Quoth Philip Hazel on Tue, Sep 14, 1999: > No, you can never be sure. Basically, the use of local nicknames is a
> Bad Thing. However, we all do it! Here in Cambridge, from when we were
> Internet newbies and didn't understand, we have departments whose
> domains are ch.cam.ac.uk and cl.cam.ac.uk, and people sent mail to
> user@??? and user@???. One just has to hope that those xxx names
> don't one day appear in Switzerland or Chile. [snip] > If you really want to be absolutely sure, then you have to have a list
> of your local domains in a file, and run a router that checks that file
> first.
And when these domains do appear, you just have to hope that your
users won't send mail there, or it will arrive to the xxx.ch
subdomain of cam.ac.uk.
[backtrace] > Actually, when the Chilean
> domain first came up, they had a wildcard MX record for *.cl and some
> local mail did disappear into a South American black hole for a while.
So did *.il, long time ago (*.IL IN MX 0 RELAY.CS.NET). See the
Name Server Operations Guide for BIND for details. My boss still
remembers these times :)
We had an even nicer problem. Our users sent mail to <user>@cc,
and the cc TLD has an MX record.
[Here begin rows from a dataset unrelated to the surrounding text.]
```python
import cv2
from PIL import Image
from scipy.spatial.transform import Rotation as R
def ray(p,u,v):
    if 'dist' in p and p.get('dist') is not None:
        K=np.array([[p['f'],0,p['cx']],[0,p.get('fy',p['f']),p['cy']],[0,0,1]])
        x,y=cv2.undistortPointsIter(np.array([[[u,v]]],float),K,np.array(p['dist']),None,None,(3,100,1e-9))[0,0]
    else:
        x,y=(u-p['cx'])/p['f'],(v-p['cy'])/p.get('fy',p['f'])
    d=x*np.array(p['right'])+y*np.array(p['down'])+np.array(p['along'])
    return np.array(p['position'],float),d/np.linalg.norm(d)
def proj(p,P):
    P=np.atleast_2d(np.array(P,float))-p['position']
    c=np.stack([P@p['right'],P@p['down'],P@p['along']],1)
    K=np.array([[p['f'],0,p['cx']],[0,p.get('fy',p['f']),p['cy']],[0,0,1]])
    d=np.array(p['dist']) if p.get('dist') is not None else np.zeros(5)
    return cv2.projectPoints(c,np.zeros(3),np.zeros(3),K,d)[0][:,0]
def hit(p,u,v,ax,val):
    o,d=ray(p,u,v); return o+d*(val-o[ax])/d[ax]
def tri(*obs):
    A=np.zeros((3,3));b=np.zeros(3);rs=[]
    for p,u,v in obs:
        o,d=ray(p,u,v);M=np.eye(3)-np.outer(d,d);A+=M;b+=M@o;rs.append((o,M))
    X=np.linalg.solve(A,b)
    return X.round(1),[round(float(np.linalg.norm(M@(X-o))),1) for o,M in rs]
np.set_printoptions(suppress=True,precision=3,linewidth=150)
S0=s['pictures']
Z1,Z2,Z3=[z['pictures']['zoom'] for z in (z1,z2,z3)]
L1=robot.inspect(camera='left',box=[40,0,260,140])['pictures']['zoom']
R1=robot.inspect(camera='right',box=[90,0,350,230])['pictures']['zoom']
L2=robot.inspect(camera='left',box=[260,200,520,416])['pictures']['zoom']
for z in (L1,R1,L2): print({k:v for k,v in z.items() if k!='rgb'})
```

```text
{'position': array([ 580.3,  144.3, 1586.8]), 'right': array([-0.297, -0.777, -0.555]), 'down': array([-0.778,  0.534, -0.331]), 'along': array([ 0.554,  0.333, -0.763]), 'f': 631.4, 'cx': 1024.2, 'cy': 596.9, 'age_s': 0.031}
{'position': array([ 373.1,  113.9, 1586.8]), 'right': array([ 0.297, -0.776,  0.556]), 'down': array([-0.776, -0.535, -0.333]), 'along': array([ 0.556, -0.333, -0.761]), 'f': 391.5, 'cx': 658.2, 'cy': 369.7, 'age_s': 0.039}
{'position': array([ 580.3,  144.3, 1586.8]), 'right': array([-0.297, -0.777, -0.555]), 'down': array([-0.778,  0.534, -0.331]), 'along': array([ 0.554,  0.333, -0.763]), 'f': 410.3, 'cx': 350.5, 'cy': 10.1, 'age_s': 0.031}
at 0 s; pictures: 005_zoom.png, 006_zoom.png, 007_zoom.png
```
It's not a nice thing to do,
because according to RFC 822 (methinks), the domain part of the
e-mail address should comtain at least one period, but Exim 1.9x
did deliver these mails to the cc TLD mailserver (I'm not sure
how Exim 3.0x behaves in these cases).
And, of course, we had a user sending mail to something.md when
he meant something.md.huji.ac.il when the domain something.md
appeared...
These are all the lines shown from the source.